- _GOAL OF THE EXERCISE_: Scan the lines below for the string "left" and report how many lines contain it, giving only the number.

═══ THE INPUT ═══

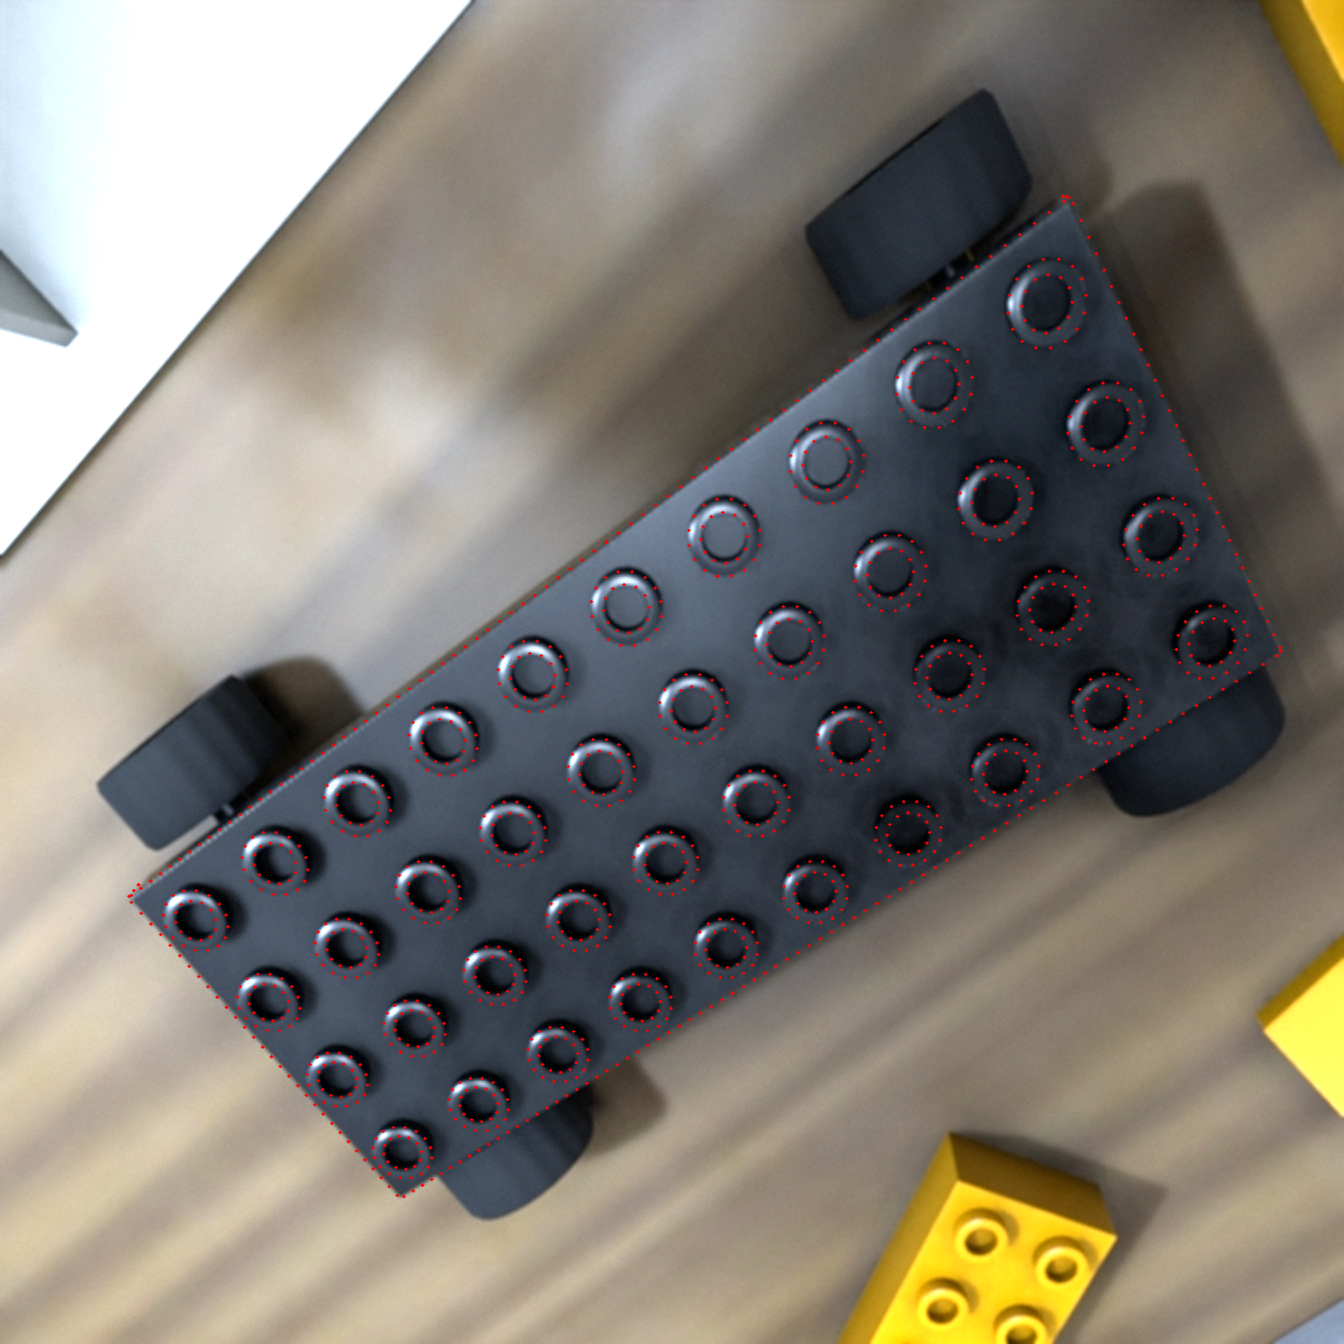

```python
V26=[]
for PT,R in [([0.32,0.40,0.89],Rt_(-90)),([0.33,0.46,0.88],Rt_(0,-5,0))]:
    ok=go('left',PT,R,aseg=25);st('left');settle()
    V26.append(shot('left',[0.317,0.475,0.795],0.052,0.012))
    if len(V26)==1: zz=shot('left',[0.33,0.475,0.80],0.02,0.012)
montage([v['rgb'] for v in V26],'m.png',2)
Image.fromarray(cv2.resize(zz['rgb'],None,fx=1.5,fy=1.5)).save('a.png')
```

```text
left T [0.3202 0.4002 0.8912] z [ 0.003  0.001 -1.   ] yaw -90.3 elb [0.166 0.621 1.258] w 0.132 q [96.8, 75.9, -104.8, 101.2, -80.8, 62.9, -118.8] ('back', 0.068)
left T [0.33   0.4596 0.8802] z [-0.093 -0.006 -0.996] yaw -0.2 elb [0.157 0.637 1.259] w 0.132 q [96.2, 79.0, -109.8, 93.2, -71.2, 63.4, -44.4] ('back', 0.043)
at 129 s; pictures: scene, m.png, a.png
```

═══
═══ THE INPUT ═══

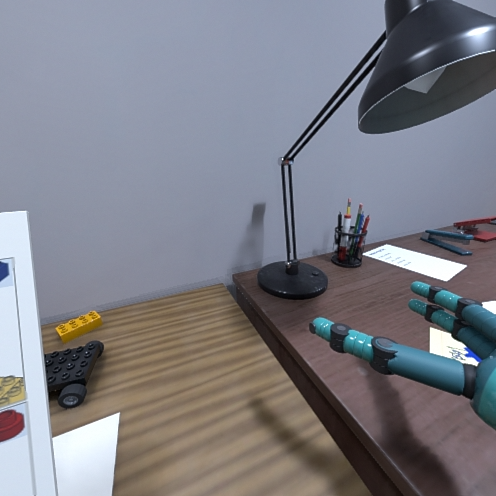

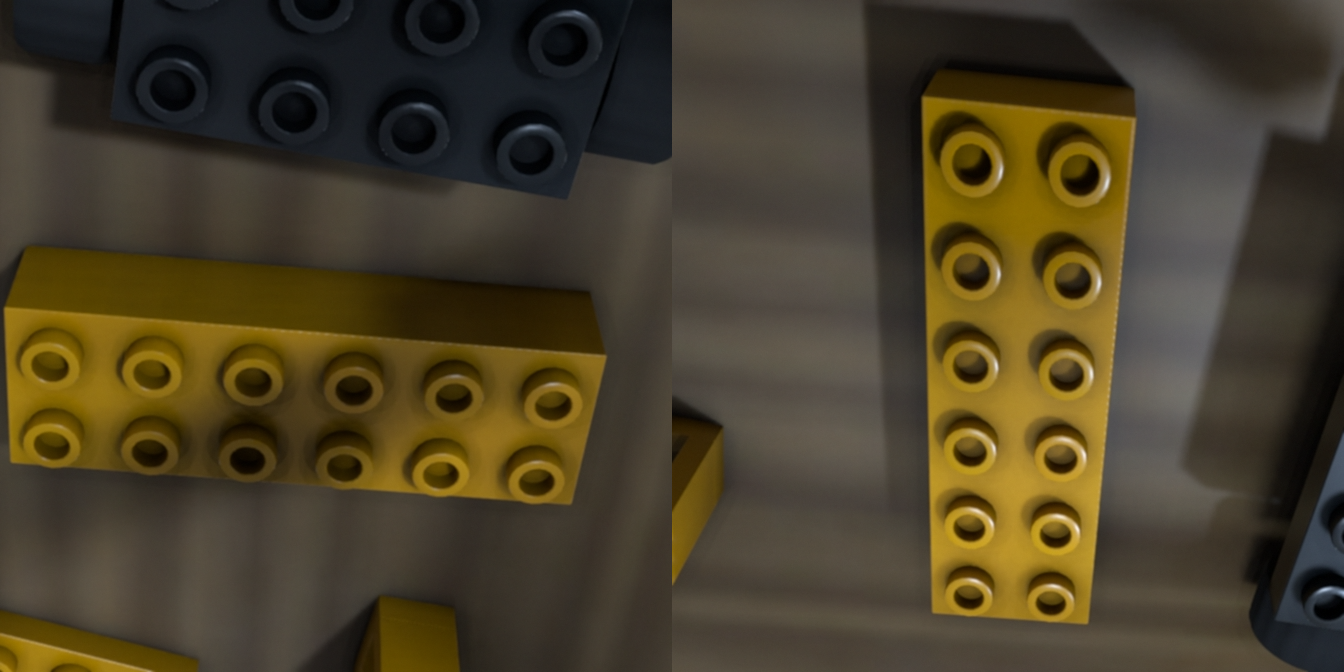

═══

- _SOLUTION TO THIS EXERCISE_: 5